У нее было желание отказаться. Записывающее устройство лежало у нее в сумке, и она спешила к себе в номер, чтобы прослушать магнитофонную ленту... Итак, прибыла большая партия товаров. Если это та самая партия, которую она ждет, на пленке должно быть о ней упоминание. Поэтому ей не хотелось принимать его предложение, к тому же ее раздражало то, что он держит ее за руку.
– Так поедете вы со мной? – повторил он.
– А ваша жена не будет возражать? – непроизвольно вырвалось у нее.
Его лицо озарила вспышка гнева, тут же погасшая. Гладкое, цвета слоновой кости, оно уже не выражало никаких чувств.
– Она не будет возражать. Она сама хочет пригласить вас на обед на Виллу. Хочет устроить обед в вашу честь. По-моему, я не предлагаю ничего, что выходило бы за рамки приличий.

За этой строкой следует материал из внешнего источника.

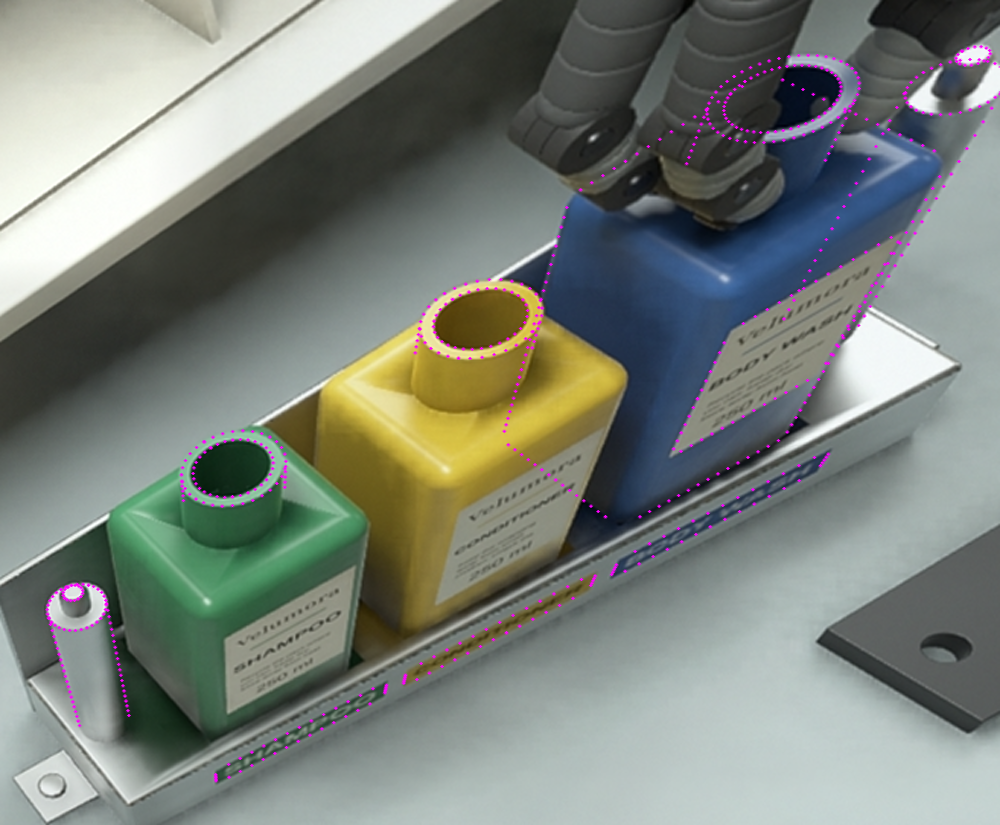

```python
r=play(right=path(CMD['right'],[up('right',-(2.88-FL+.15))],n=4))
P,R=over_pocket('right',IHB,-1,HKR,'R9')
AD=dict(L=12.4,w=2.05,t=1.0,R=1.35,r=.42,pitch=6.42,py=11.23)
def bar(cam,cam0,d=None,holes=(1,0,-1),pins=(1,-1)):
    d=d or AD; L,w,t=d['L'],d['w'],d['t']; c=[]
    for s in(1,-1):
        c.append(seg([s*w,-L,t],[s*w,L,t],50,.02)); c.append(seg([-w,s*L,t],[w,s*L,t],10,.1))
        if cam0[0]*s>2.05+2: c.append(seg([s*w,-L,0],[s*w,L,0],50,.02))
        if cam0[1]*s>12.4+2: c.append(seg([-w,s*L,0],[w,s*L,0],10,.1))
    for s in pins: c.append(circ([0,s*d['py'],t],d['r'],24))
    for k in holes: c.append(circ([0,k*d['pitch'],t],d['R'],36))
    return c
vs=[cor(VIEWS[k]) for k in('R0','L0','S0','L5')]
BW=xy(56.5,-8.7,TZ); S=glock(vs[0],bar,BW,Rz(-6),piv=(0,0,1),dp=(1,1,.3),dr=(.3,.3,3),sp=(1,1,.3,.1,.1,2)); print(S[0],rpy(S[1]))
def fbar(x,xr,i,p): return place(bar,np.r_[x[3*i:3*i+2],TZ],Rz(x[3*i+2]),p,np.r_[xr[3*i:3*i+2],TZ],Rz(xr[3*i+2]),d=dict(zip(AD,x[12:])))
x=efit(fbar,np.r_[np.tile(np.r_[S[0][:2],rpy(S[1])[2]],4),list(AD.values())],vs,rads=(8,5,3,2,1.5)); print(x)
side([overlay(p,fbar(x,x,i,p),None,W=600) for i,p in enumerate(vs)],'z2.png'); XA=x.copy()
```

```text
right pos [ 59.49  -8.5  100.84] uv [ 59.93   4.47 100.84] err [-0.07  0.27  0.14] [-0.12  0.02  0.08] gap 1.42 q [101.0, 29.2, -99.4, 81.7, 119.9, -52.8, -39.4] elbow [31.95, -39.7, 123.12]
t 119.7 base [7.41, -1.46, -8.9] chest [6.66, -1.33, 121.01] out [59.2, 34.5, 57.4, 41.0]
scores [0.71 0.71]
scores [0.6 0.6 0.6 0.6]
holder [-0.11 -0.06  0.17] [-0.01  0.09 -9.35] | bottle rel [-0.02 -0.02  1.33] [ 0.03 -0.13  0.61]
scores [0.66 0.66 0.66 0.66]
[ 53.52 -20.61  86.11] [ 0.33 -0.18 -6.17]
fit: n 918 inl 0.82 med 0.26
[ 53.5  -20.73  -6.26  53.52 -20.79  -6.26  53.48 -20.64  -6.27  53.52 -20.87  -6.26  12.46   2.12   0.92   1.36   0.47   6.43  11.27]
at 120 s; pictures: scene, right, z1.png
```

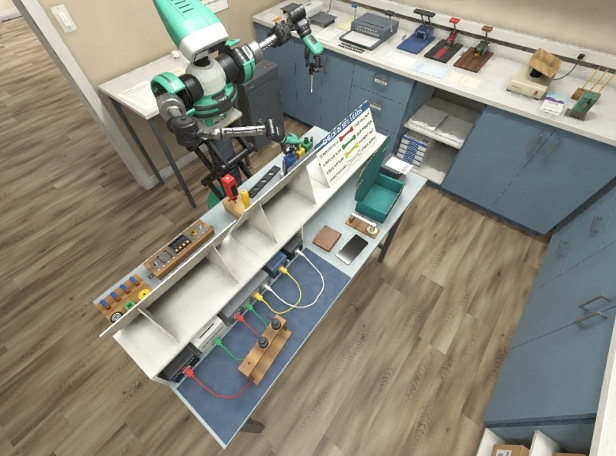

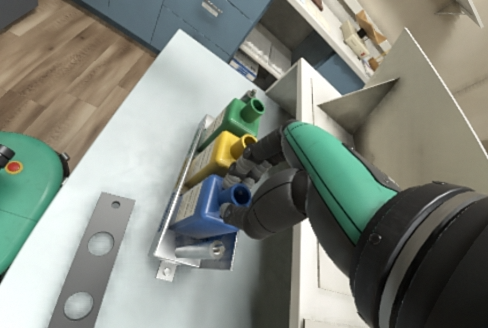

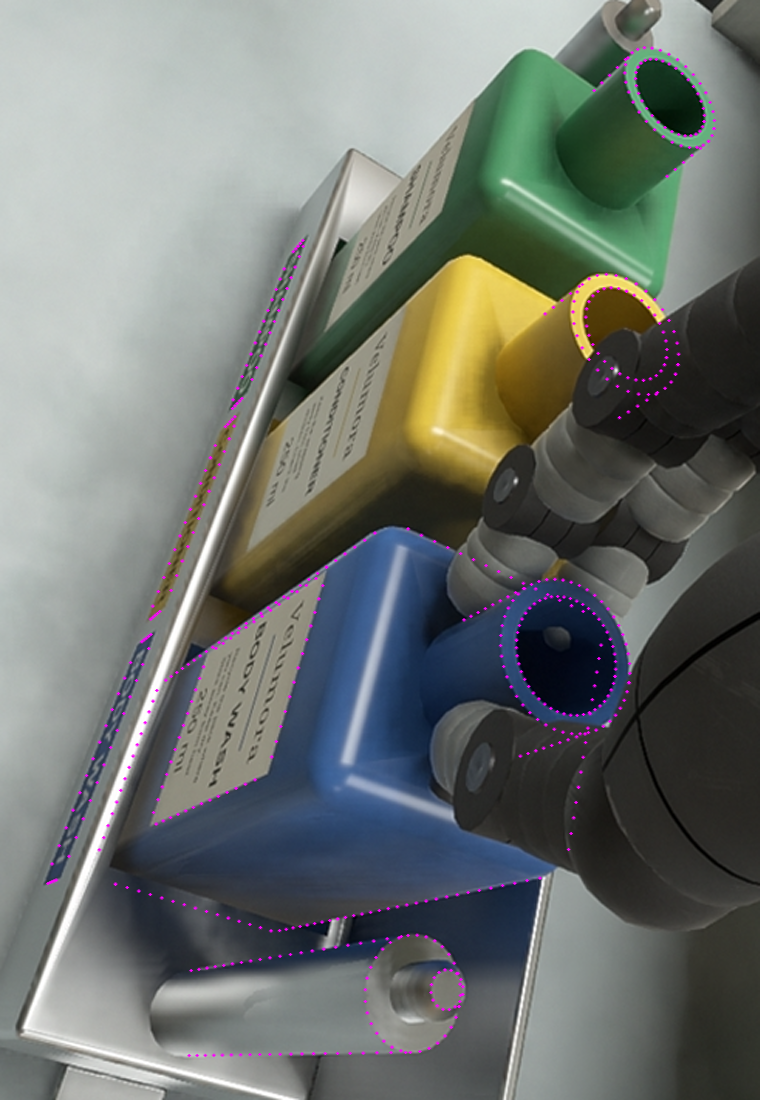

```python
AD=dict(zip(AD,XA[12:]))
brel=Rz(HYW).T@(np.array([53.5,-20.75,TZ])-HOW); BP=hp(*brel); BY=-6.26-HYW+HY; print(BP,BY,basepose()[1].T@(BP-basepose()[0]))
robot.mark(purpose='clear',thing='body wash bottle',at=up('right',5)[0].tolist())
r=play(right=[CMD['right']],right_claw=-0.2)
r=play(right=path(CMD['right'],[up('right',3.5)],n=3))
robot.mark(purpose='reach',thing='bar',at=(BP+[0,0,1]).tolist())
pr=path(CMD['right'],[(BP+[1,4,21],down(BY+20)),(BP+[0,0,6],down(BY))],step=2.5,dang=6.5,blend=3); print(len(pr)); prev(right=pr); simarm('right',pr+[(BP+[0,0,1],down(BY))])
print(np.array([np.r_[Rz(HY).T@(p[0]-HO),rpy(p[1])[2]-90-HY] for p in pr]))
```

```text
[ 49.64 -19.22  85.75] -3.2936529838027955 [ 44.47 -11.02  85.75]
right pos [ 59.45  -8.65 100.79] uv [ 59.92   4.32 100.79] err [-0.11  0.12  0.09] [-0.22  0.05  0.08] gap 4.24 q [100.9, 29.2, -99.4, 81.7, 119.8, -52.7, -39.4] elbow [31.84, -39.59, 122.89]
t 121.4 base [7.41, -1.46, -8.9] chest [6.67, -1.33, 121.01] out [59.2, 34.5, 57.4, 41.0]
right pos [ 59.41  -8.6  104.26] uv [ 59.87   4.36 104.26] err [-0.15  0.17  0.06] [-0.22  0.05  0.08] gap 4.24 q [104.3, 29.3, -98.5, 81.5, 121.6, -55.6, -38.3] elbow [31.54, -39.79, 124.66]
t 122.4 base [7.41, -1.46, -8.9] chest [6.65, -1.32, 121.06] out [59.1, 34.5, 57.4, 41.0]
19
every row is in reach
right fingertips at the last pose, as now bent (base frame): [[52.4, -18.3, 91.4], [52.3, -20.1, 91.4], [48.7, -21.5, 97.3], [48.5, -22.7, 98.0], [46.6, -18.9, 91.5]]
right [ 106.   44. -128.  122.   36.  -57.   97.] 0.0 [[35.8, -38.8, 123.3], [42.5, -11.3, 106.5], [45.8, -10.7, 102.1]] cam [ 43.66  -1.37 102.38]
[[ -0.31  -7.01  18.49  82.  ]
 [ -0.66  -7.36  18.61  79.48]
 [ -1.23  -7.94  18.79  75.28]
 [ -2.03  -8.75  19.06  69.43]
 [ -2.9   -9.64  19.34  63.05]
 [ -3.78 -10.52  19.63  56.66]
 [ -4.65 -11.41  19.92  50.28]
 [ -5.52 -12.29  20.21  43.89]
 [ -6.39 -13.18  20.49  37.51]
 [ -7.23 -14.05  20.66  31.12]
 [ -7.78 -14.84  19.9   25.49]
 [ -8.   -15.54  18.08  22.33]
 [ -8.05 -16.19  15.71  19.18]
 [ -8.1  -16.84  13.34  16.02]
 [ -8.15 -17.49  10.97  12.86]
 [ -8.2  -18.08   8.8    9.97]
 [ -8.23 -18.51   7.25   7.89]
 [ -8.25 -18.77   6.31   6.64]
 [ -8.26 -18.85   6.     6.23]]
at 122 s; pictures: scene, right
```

Катарина почувствовала, что краснеет.
– У меня и в мыслях не было ничего плохого. Я только подумала, что она тоже пожелает принять участие в предлагаемом вами ужине. На ее месте я не захотела бы остаться одна. Вот и все.

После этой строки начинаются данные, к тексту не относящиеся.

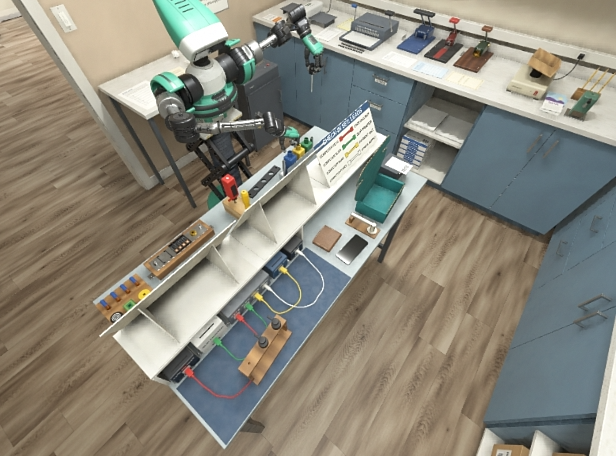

– Американки возражают против всего, что делают их мужья, – мягко произнес он. – Вероятно, поэтому у вас так много разводов. Я приеду в пятницу, в восемь тридцать. Джон обещал позаботиться о вас в мое отсутствие.
* * *Пленка крутилась целый час, пока она не услышала нечто важное. Сперва она прослушала разговоры Алессандро с герцогиней, бессвязные и довольно холодные, несколько телефонных разговоров, в которых не было ничего примечательного, и, наконец, разговор самого Алессандро.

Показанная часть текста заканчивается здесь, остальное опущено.